Kaine’s comments were quickly condemned by fellow Senators and religious commentators for, among other things, rejecting the words of the Declaration of Independence. The Senator also failed to realize that his own belief, that rights come from government, is what every communist, fascist, and totalitarian regime in history believed. Still, the first part of the Senator’s claim is not fully wrong.  

The Mullahs in Iran, like all committed Muslims, believe that human rights come from God. So do Christians. But that is where the similarities end. As Ayaan Hirsi Ali, who has lived in cultures rooted in both Islamic and Christian notions of human rights, says in the new film Truth Rising“You don’t have to imagine how life would be under Islam. … All you have to do is go to any of these places that Western Civilization has barely touched, and the education you’ll get is much better than Harvard.” 

In fact, though Muslims and Christians agree that our rights come from God, they hold widely diverging views about what those rights are, how those rights should be understood, and how the government should recognize and enforce human rights. That’s because Muslims and Christians hold fundamentally different and conflicting ideas about who God is and who humans are. 

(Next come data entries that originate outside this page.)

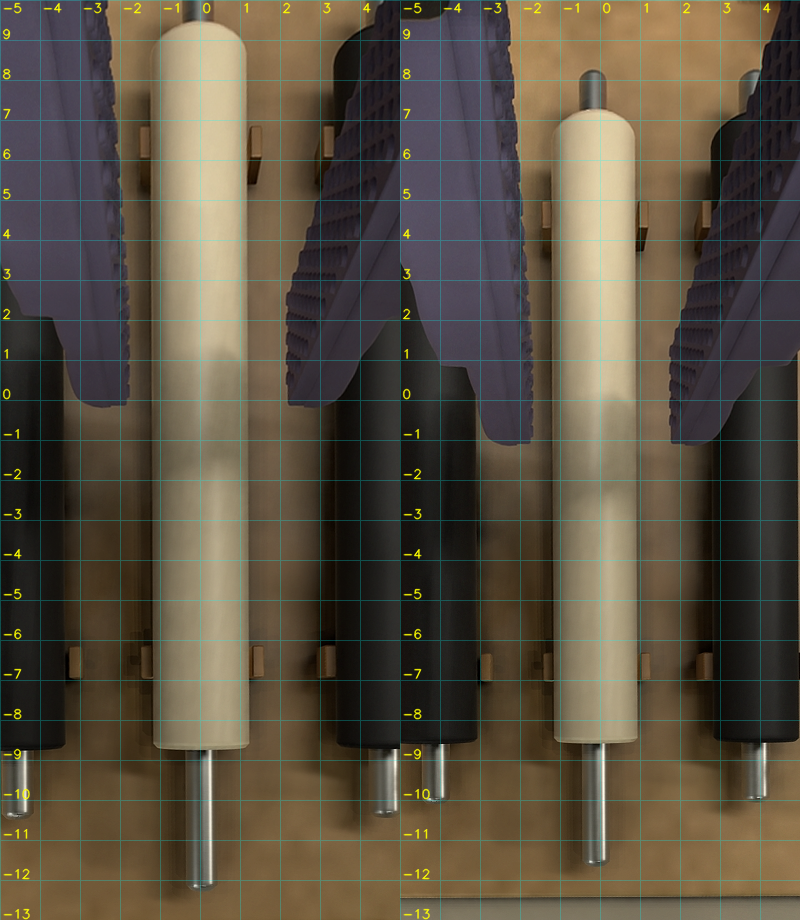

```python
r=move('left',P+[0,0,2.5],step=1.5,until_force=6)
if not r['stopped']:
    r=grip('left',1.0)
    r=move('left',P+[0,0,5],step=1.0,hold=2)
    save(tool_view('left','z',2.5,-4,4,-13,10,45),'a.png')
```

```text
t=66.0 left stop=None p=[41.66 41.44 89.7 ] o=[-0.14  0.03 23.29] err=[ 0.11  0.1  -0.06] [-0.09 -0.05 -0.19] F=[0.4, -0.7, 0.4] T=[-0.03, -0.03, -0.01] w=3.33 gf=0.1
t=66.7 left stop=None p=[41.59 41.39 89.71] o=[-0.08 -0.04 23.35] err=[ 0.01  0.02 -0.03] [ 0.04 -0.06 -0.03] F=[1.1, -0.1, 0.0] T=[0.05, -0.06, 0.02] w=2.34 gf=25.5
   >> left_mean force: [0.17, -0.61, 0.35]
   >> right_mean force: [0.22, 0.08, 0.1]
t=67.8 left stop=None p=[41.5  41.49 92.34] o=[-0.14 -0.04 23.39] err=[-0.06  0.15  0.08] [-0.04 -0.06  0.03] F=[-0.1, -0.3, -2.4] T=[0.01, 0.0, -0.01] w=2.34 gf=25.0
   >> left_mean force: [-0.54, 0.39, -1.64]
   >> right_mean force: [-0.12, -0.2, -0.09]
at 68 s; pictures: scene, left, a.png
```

As Ayaan Hirsi Ali also points out in Truth Rising, the God of Islam reveals only his will and demands our submission to it. The true God has revealed Himself in Jesus Christ and offers freedom. The Christian God created humans in His own image. He “determined allotted periods and the boundaries of their dwelling place, [so] that they should seek God, and perhaps feel their way toward him and find him.” Not only does God want to be known, He made humans in such a way as to know Him. Islam refers to God as love but then reveals him to be vindictive and cruel.  

According to Islam, humans have not fallen. According to Christianity, humans are sinful, having inherited a fallen nature from our first parents. If humans are inherently ordered toward sin and evil, then a government run by humans will be prone to abuse its citizens. Thus, it must be ordered toward preserving those rights which God has ordained. In an Islamic society, humans are not seen as bearing God’s image and need only be forced into submission by the state, which is inseparable from the religion.

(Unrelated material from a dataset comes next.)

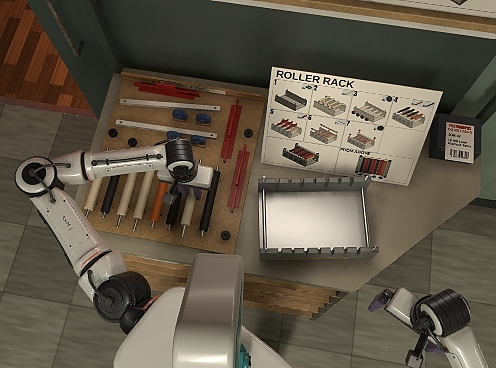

And so, in practice, Islam looks far more like the totalitarian governments that think of human rights like Senator Kaine does. If humans do not have intrinsic dignity as individuals, individuals must be, at times, sacrificed on the altar of the state or the collective. In just the twentieth century alone, Josef Stalin oversaw the executions of 800,000 perceived political opponents in the Soviet Union, and many put the overall death toll of his policies at 20 million. In China under Mao Zedong, 15 to 45 million people were slaughtered. Cambodia under Pol Pot and Germany must also be put on this same list. Whenever and wherever human rights are attributed to the government, they are trampled. As Chuck Colson often said, “If government thinks they can grant rights, then they can also take them away.”  

The very idea that humans have rights that transcend class and sex, tribe and nation, to the very individual, has had a singular source in history. In his book, A Brief History of Thought, the atheist French philosopher Luc Ferry identified that source:  

“Christianity was to introduce the notion that humans were equal in dignity, an unprecedented idea at the time and one to which our world owes its entire democratic inheritance.”